4. GRAVITY — For a second viewing, I took my 87-year-old father. It was Willis’ first 3-D experience and I knew he would love all those incredible shots of Earth from above. I feel like giving this film a special award for being one of the few this year that isn’t 20 minutes too long or even more which brings us to…

5. WOLF OF WALL STREET — The latest Scorsese is all about excess in every conceivable way. Lots of money, lots of nudity, lost of cocaine to the point that when Leo rips open his own couch to find another cocaine stash in the film, it has zero impact. We’ve seen it. We get it. These people are unlikable and way out of control. And at 2 hours, 59 minutes, this is far more than any of us ever need to know about Jordan Belfort or any other corrupt real-estate types. Now having said that, it’s Scorsese, so it’s film-making brilliance throughout and there are scenes I would love to watch again and again. My favorite is DiCaprio (Belfort) on his yacht talking pleasantly to the FBI agent investigating him. When the conversation becomes something other than pleasant, it’s an amazingly powerful moment given that no one is so much as raising a fist. But, hey, Leo, you don’t mess with Coach Taylor of Friday Night Lights TV fame. Clear eyes, full hearts, can’t lose, buddy.

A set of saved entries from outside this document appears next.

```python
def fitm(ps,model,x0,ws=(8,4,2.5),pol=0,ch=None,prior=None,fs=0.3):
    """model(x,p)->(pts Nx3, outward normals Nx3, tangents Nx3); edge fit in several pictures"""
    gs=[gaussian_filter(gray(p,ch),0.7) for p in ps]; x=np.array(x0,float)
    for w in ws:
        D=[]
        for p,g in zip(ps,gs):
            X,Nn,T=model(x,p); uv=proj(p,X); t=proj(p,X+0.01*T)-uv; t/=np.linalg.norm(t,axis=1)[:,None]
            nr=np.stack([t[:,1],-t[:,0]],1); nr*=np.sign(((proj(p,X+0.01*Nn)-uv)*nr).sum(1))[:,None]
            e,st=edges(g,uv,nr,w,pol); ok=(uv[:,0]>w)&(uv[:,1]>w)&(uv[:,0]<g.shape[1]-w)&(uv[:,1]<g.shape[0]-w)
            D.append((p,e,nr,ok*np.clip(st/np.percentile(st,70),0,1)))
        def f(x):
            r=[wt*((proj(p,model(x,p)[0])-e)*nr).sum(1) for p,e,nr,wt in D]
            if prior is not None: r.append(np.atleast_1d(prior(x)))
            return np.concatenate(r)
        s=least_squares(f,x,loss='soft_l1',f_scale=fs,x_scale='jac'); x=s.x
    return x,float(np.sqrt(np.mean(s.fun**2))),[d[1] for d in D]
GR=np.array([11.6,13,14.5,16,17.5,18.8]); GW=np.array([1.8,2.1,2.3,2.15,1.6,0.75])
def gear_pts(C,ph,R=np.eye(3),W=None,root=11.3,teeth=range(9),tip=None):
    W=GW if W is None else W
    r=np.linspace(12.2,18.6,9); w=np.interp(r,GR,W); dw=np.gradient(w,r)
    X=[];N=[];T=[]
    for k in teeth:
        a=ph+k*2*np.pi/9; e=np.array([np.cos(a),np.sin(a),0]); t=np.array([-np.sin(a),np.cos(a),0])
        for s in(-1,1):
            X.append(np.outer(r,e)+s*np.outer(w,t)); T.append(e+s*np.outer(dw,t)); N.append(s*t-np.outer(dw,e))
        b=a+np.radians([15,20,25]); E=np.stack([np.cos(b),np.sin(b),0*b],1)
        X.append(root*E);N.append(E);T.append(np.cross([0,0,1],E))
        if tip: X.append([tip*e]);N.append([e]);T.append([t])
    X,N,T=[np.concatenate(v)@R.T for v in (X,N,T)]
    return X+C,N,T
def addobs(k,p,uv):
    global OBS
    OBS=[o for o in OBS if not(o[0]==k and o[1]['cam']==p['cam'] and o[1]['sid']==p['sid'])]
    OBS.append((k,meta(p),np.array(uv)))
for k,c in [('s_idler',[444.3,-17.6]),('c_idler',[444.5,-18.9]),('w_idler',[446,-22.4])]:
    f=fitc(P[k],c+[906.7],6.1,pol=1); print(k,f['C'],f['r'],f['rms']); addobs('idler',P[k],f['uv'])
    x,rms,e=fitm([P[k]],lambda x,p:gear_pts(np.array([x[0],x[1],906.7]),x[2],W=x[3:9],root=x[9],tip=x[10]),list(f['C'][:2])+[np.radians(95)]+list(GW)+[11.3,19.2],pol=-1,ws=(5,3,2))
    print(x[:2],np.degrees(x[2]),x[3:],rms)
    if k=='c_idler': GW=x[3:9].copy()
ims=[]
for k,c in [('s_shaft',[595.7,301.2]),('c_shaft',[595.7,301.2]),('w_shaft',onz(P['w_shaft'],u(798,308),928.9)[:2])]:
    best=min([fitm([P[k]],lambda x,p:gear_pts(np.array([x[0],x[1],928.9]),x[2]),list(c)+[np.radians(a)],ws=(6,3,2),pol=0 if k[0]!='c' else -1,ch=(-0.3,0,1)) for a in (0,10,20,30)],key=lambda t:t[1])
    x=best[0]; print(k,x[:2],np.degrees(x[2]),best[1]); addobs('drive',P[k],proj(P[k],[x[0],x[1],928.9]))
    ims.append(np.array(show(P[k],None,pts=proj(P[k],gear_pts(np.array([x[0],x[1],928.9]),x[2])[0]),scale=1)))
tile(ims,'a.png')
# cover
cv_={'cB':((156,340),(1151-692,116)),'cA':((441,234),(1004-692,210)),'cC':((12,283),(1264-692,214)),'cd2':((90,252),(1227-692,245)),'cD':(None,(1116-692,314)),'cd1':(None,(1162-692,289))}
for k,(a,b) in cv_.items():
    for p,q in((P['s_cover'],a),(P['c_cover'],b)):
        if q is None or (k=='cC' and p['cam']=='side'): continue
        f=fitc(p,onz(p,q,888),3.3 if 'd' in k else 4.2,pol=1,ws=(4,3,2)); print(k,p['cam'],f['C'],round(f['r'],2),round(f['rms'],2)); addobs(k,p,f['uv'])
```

6. THE ATTACK — It’s hard — I mean really hard — to make a film about a Palestinian suicide-bomber in Israel that finds a way to show both sides of the equation. To paraphrase as best I can remember what one character tells another near the end of the film, “We can talk for a thousand years and we’re never going to hear each other.” A terrific and intelligent look at an impossible situation.

7. CAPTAIN PHILLIPS — “Look at me. Look at me…I’m the captain now.” The first 90 minutes of this film has it competing for the very top spot on the list. By the end, when what appears to be the entire U.S. Navy shows up — even if that’s a fairly factual account of what happened — it takes too long and leaves you remembering those initial scenes when you were amazed at what the Somalian pirates were trying to pull off.

8. MUD — McConaughey again? Damn right, but there’s a lot more to this film than his puzzling island-bound character. You have to love the two kids, one of whom had never acted and just won an audition in Arkansas based in part on his ability to handle a boat.

9. FRUITVALE STATION — I really liked this account of what happened on New Year’s Eve in the East Bay a few years back, and it was only after the movie I learned I had been watching Wallace from “The Wire” in the lead role. I thought he looked familiar with those puffy cheeks but I didn’t know.

10. ENOUGH SAID — On the other hand, like everyone else, when I went to see this movie, I knew it was the last I’d see of the great James Gandolfini. That can’t help but have an impact on how you feel about a film. But not only is he great — very un-Tony Soprano like — so is Julia-Louie Dreyfus who is on a great roll herself with the success of one of my favorite shows, “Veep.”

11. THE HUNT — What happens when you’re wrongly accused of something truly awful? Do you ever get over it? Will people let you?

12. SIDE EFFECTS — Allegedly the last full-length film Stephen Soderbergh is directing. I’m a sucker for anything Rooney Mara is in and for “I didn’t see that coming” moments because, frankly, I never see them coming.

13. 12 YEARS A SLAVE — I know this is much higher on critics’ lists and it’s not as if I didn’t think it was outstanding. But I always feel that overdoing a thing works against a director’s best interests, even if we’re talking about slavery and mistreatment. Two or three shots of someone getting whipped do the trick. Eighteen shots of it diminish the impact for me. But there are some great performances here even if Brad Pitt riding to the rescue is a little much.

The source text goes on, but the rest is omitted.